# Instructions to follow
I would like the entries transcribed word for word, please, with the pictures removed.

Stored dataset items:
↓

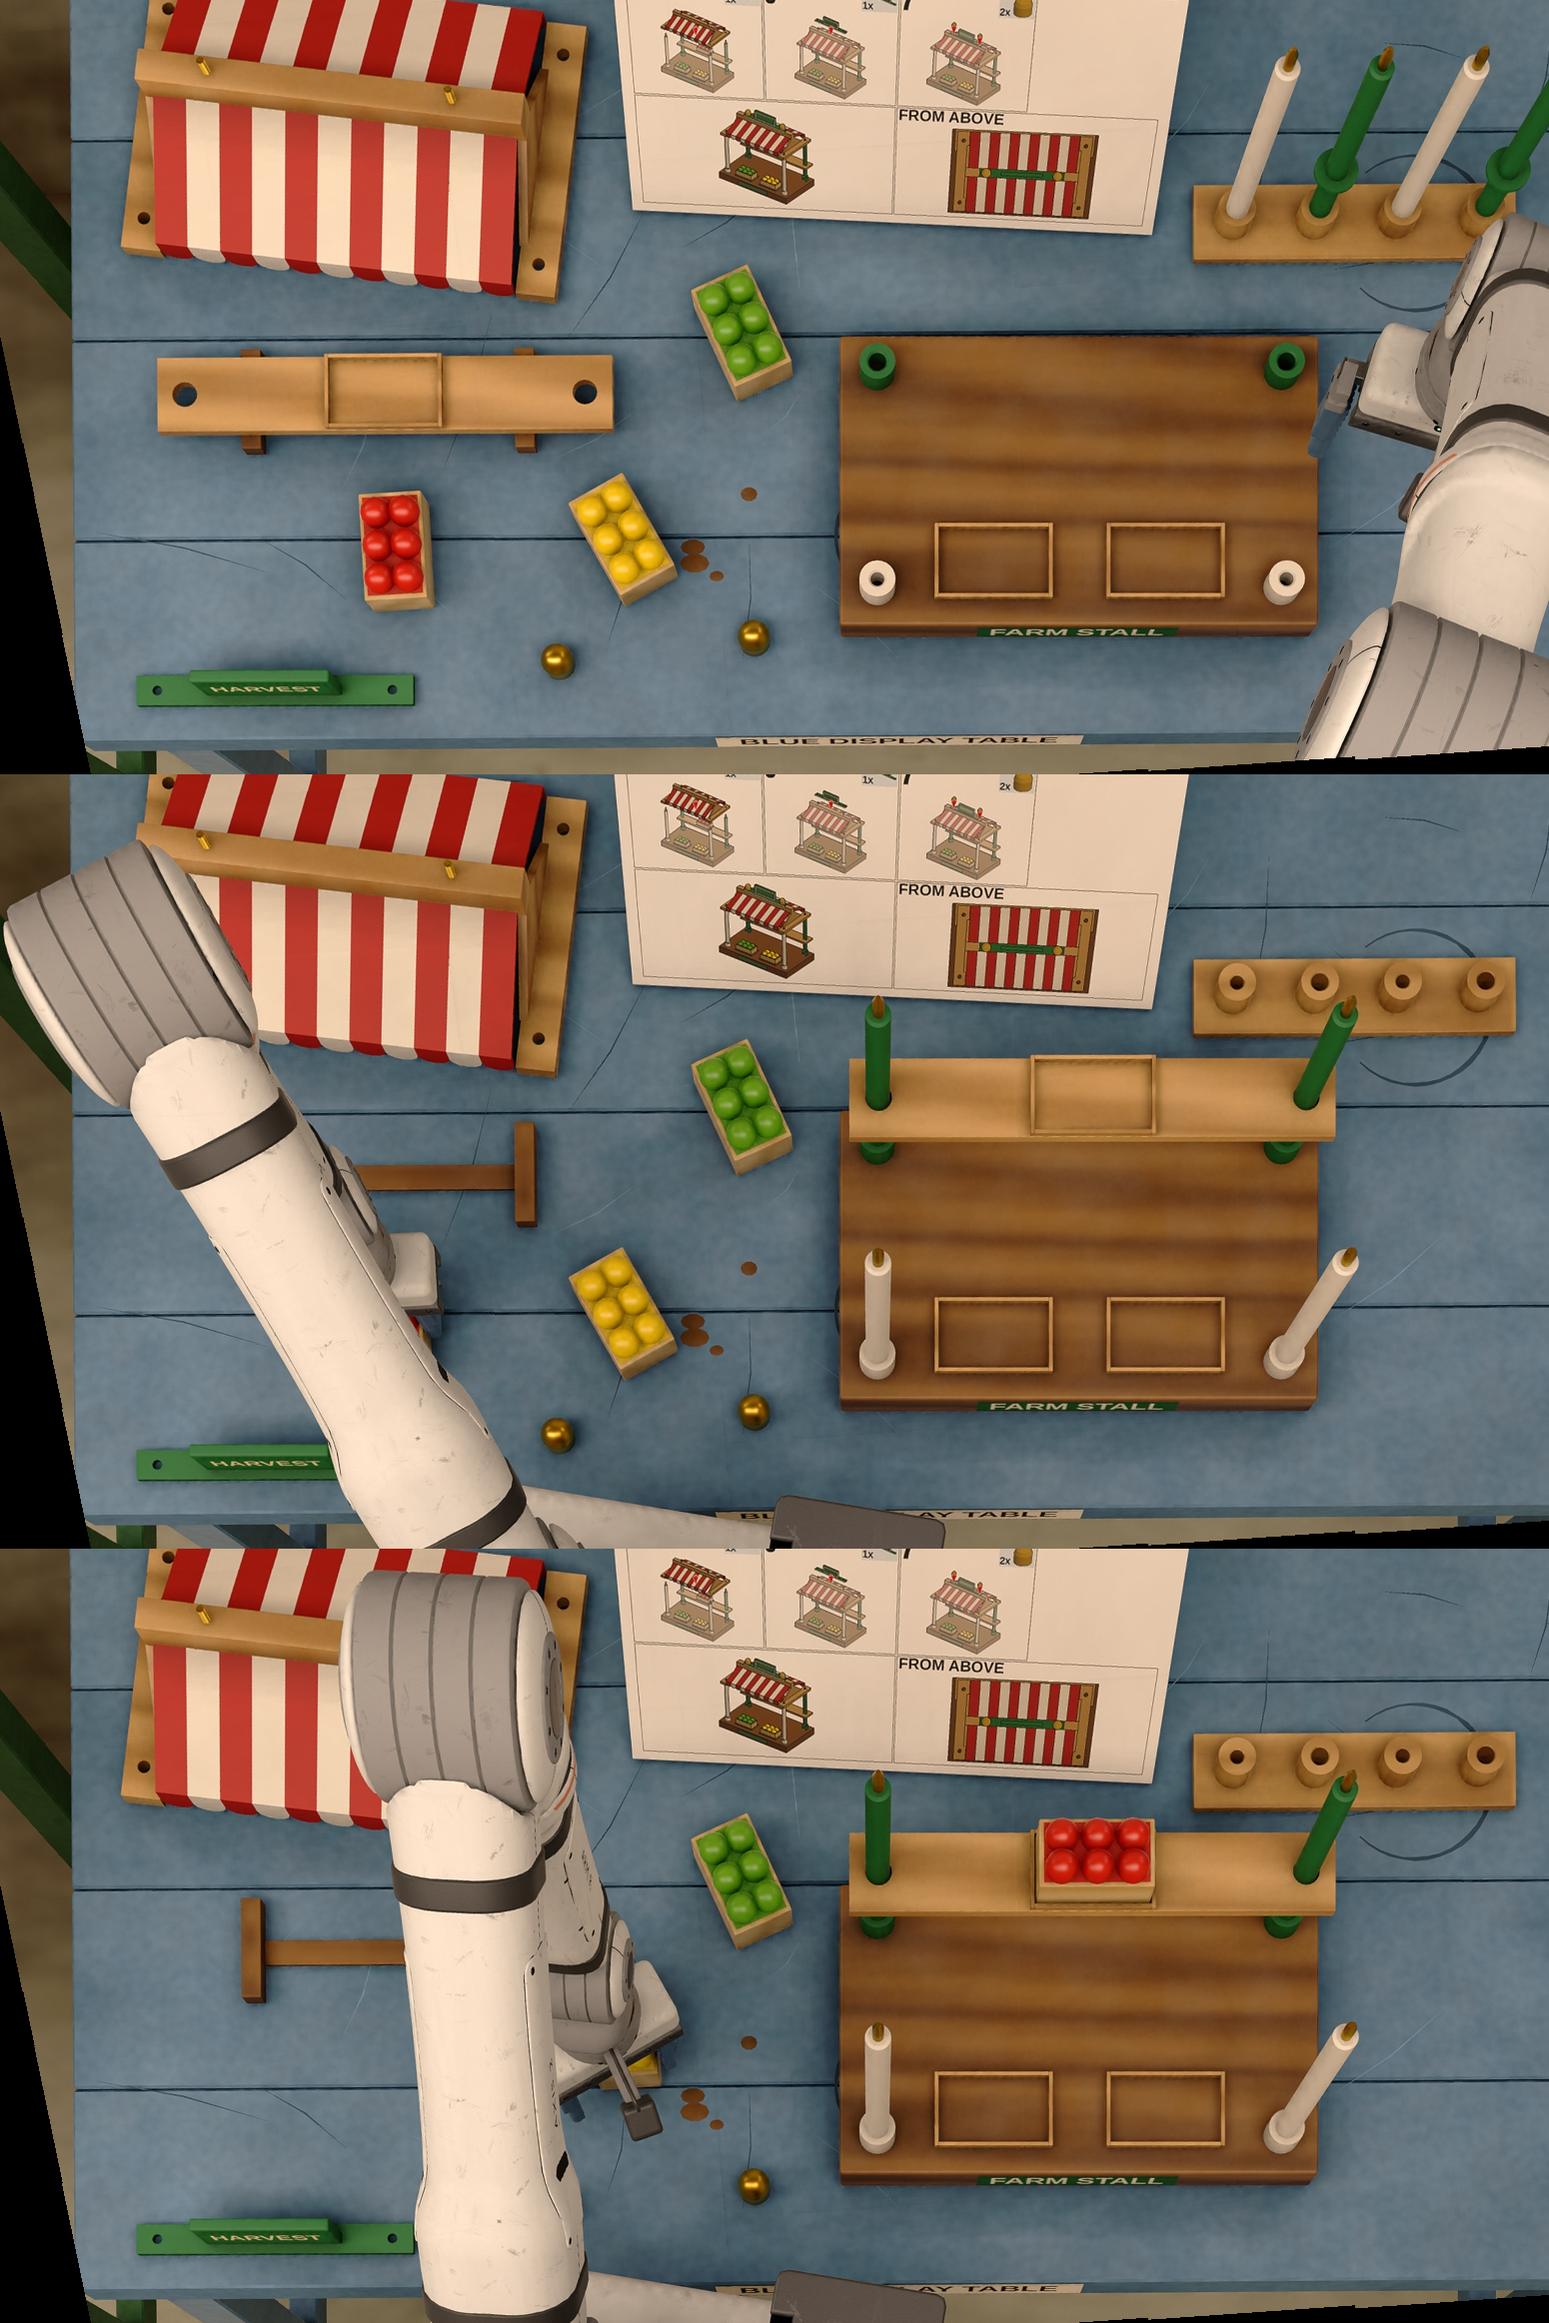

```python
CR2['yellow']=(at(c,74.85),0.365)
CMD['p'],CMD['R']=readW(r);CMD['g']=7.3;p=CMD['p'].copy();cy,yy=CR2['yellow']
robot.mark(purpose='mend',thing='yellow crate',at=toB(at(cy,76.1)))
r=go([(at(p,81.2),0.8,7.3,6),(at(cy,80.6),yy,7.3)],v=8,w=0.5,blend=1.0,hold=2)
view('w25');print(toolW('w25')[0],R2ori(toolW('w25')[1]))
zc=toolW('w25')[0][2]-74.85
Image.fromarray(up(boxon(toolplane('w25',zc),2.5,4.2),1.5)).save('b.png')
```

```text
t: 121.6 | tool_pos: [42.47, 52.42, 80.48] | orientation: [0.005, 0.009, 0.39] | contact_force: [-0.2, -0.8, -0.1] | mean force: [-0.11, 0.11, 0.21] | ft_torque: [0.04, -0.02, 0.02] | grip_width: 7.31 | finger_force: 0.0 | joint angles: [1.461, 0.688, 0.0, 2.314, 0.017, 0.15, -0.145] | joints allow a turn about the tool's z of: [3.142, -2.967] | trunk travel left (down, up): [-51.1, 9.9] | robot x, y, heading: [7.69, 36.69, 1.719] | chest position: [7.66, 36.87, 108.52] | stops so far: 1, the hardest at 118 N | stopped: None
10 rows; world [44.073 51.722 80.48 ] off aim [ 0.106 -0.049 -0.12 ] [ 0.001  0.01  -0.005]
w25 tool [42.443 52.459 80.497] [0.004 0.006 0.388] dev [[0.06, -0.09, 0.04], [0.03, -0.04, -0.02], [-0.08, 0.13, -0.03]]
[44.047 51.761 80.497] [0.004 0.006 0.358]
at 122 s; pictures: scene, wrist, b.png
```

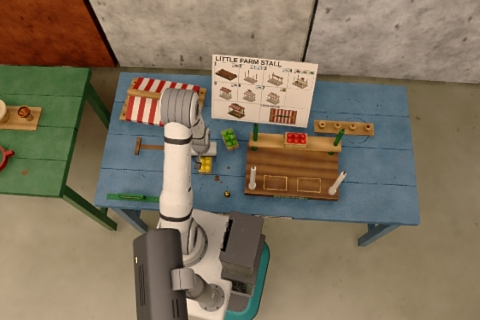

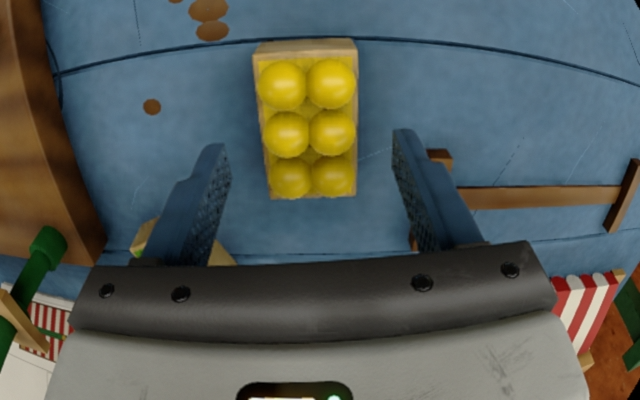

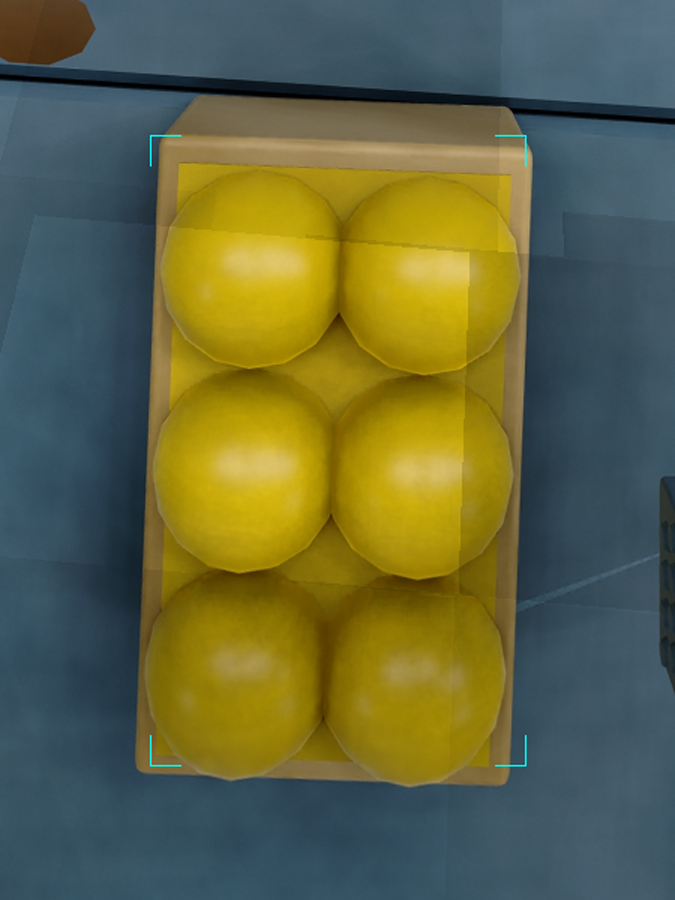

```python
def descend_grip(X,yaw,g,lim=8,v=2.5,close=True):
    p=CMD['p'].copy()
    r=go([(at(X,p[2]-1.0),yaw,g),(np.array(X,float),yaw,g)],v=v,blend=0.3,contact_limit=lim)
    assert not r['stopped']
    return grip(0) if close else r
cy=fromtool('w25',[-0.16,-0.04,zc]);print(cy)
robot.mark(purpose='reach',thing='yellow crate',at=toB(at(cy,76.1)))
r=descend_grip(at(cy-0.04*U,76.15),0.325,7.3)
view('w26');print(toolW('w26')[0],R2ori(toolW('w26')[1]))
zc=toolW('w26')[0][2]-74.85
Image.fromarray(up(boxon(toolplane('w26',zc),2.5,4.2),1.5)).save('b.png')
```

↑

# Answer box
```python
CR2['yellow']=(at(c,74.85),0.365)
CMD['p'],CMD['R']=readW(r);CMD['g']=7.3;p=CMD['p'].copy();cy,yy=CR2['yellow']
robot.mark(purpose='mend',thing='yellow crate',at=toB(at(cy,76.1)))
r=go([(at(p,81.2),0.8,7.3,6),(at(cy,80.6),yy,7.3)],v=8,w=0.5,blend=1.0,hold=2)
view('w25');print(toolW('w25')[0],R2ori(toolW('w25')[1]))
zc=toolW('w25')[0][2]-74.85
Image.fromarray(up(boxon(toolplane('w25',zc),2.5,4.2),1.5)).save('b.png')
```

```text
t: 121.6 | tool_pos: [42.47, 52.42, 80.48] | orientation: [0.005, 0.009, 0.39] | contact_force: [-0.2, -0.8, -0.1] | mean force: [-0.11, 0.11, 0.21] | ft_torque: [0.04, -0.02, 0.02] | grip_width: 7.31 | finger_force: 0.0 | joint angles: [1.461, 0.688, 0.0, 2.314, 0.017, 0.15, -0.145] | joints allow a turn about the tool's z of: [3.142, -2.967] | trunk travel left (down, up): [-51.1, 9.9] | robot x, y, heading: [7.69, 36.69, 1.719] | chest position: [7.66, 36.87, 108.52] | stops so far: 1, the hardest at 118 N | stopped: None
10 rows; world [44.073 51.722 80.48 ] off aim [ 0.106 -0.049 -0.12 ] [ 0.001  0.01  -0.005]
w25 tool [42.443 52.459 80.497] [0.004 0.006 0.388] dev [[0.06, -0.09, 0.04], [0.03, -0.04, -0.02], [-0.08, 0.13, -0.03]]
[44.047 51.761 80.497] [0.004 0.006 0.358]
at 122 s; pictures: scene, wrist, b.png
```




```python
def descend_grip(X,yaw,g,lim=8,v=2.5,close=True):
    p=CMD['p'].copy()
    r=go([(at(X,p[2]-1.0),yaw,g),(np.array(X,float),yaw,g)],v=v,blend=0.3,contact_limit=lim)
    assert not r['stopped']
    return grip(0) if close else r
cy=fromtool('w25',[-0.16,-0.04,zc]);print(cy)
robot.mark(purpose='reach',thing='yellow crate',at=toB(at(cy,76.1)))
r=descend_grip(at(cy-0.04*U,76.15),0.325,7.3)
view('w26');print(toolW('w26')[0],R2ori(toolW('w26')[1]))
zc=toolW('w26')[0][2]-74.85
Image.fromarray(up(boxon(toolplane('w26',zc),2.5,4.2),1.5)).save('b.png')
```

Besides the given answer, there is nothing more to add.